History of Johne's Disease

The following information is adapted from The History of Paratuberculosis (Johne's disease), compiled and edited by R.J. Chiodini, and published by the International Association for Paratuberculosis. (See sources of print information)

Before 1910

Pre-Johne's disease
As early as 1826, a chronic debilitating intestinal disease of cattle was recognized which did not have the characteristics or etiology of any currently known disorder. However, it was not until 1894 that it was recognized as an infectious disease with a unique etiology (cause).

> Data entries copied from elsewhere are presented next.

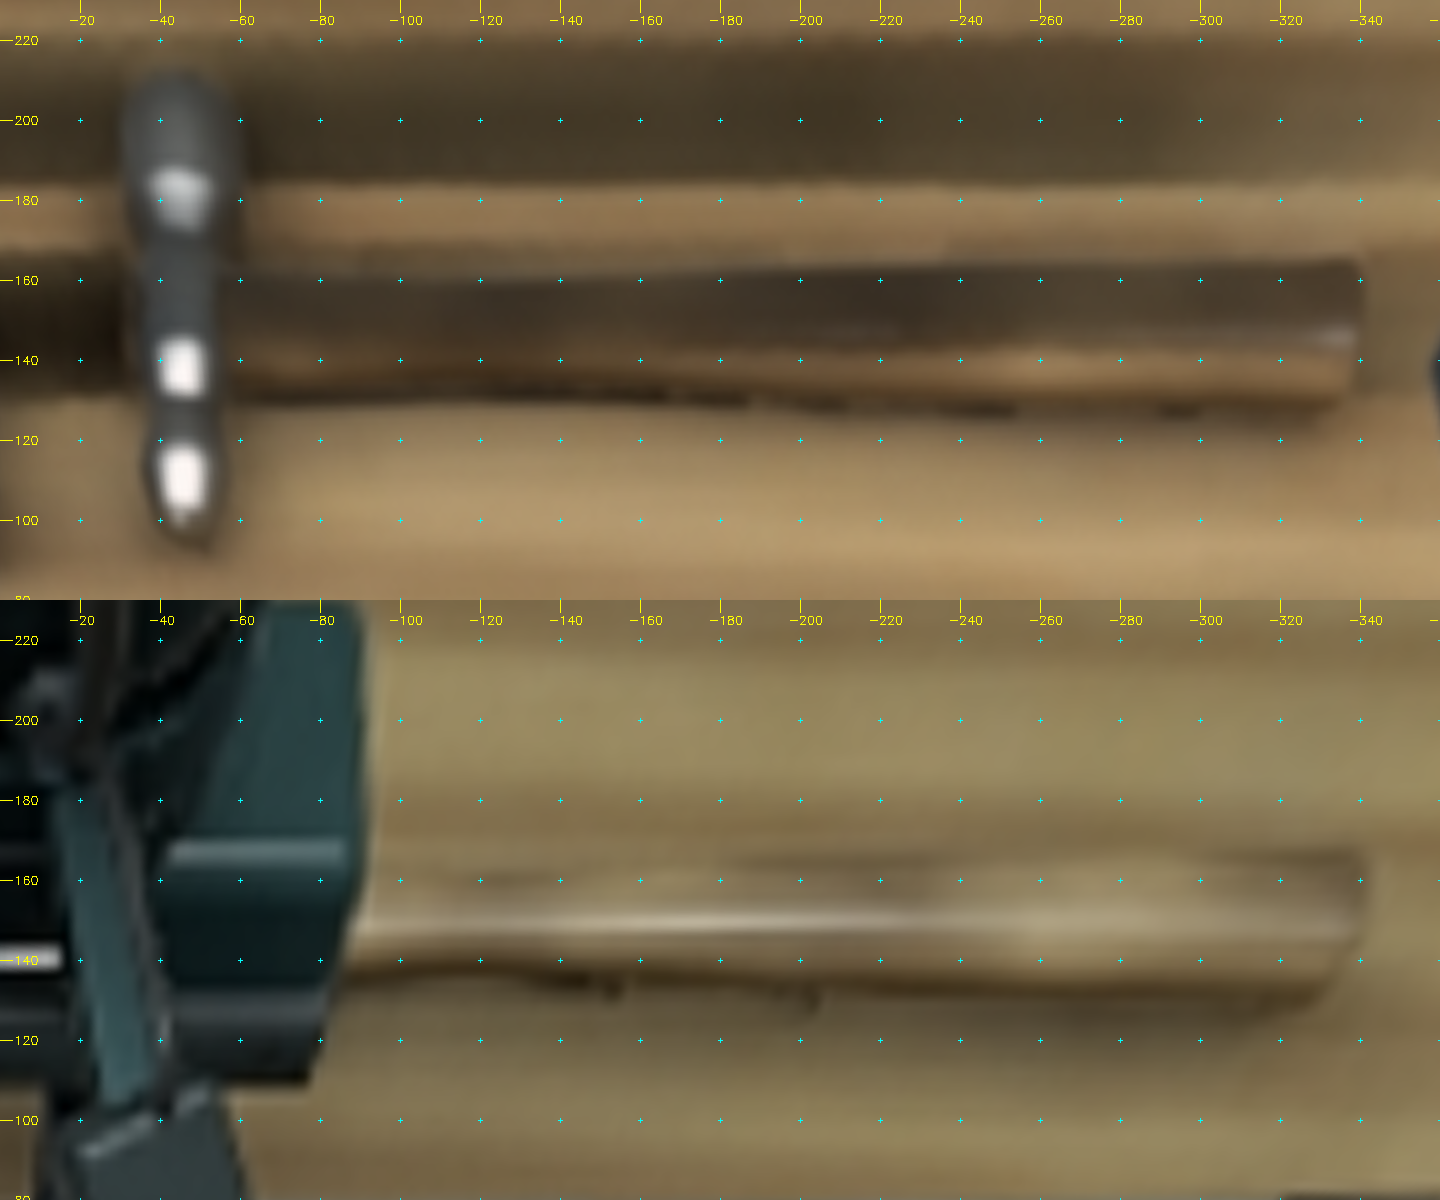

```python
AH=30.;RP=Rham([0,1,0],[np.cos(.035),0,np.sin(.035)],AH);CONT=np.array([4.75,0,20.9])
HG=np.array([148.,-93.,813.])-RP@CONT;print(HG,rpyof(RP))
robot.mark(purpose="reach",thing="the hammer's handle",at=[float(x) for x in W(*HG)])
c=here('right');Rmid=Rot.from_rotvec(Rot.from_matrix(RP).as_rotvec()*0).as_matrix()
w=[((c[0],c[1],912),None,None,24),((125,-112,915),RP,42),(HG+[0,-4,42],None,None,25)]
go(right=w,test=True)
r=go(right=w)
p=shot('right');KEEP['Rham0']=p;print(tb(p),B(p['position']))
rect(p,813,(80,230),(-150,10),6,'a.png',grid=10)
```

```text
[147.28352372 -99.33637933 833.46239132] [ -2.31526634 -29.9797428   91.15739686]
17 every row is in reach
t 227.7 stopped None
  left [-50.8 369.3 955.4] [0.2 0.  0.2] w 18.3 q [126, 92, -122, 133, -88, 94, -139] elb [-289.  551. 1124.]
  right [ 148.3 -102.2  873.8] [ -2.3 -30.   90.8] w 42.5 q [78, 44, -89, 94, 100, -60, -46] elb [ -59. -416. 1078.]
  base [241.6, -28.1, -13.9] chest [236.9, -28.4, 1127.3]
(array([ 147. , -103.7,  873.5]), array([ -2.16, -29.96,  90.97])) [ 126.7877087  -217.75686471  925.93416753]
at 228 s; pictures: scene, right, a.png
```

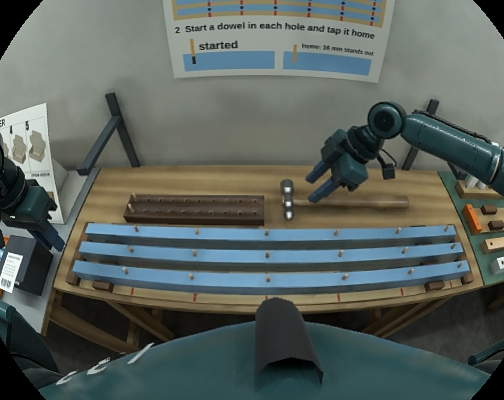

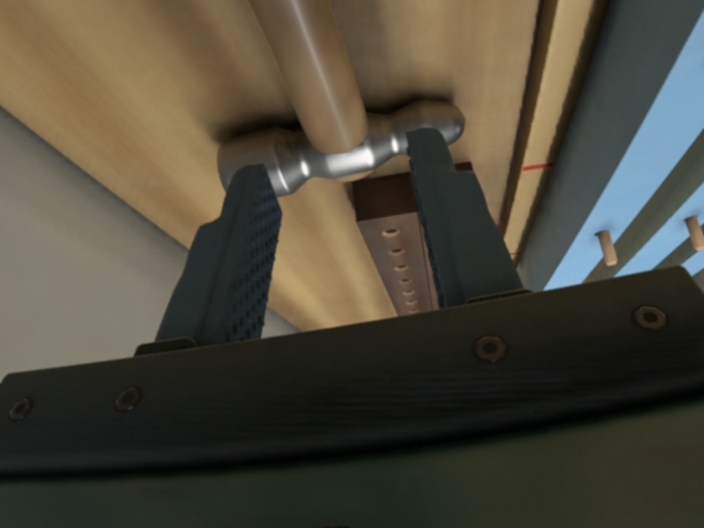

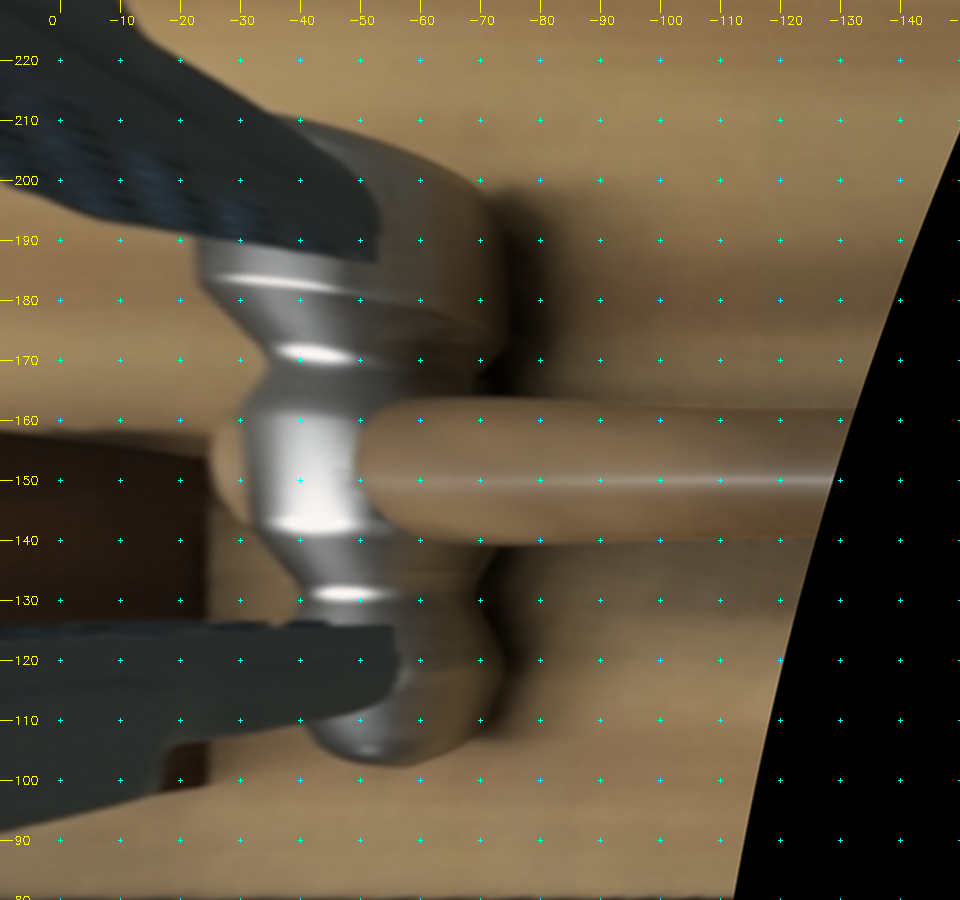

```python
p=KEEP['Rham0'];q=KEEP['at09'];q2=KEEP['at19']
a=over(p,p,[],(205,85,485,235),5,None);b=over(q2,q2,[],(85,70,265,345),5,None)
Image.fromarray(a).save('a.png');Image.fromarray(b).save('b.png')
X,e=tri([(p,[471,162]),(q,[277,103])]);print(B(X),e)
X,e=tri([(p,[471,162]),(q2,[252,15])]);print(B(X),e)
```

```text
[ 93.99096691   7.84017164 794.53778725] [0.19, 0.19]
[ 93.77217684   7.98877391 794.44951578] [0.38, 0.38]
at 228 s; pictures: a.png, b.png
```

The discovery by Johne and Frothingham
October 23, 1894, in the Oldenburg region of Germany, a farmer purchased a cow that failed to produce milk or gain weight satisfactorily. A local veterinarian by the name of Herr Frederick Harmes examined the cow and, noting the diarrhea and weight loss (Guernsey with clinical signs, 276.9K), suspected intestinal tuberculosis, however, the cow tested negative by the tuberculin skin test. The cow died the following spring, and Dr. Harmes sent its intestines, stomach, and omentum for examination to the Veterinary Pathology Unit in Dresden. There the tissues were examined by Dr. H.A. Johne (photograph, 276.9K) and Dr. L. Frothingham, a visiting scientist from the Pathology Unit in Boston, Massachusetts. They noted the thickened intestinal mucosa (Gross pathology, thickened intestine, 219.7K) and mesenteric lymph nodes, and on histologic examination, found an intestinal wall heavily infiltrated with leukocytes and epithelioid cells and occasional giant cells. Using an acid-fast stain, abundant acid-fast (red staining) bacteria were seen throughout the inflamed tissues. Although the organisms resembled those that caused tuberculosis, they failed to cause disease after being injected into guinea pigs. Johne and Frothingham concluded that the disease observed in the cow was caused by the bacterium that causes tuberculosis in birds (Mycobacterium avium) and, in recognition of the pathological similarity to intestinal tuberculosis (normally caused by the bacterium that causes tuberculosis in cattle, Mycobacterium bovis), proposed the name pseudotuberculous enteritis for the disease.

1900-1910
By the early 1900's, pseudotuberculous enteritis was well recognized as a new disease and one that was widespread. Scientists proposed a variety of alternative names for the disease, such as paratuberculosis and hypertrophic enteritis. In the Annual Report for 1906 of the Principal of the Royal Veterinary College, J. McFadyean coined the term "Johne's disease". Most publications since then have used either Johne's disease or paratuberculosis to name the disease.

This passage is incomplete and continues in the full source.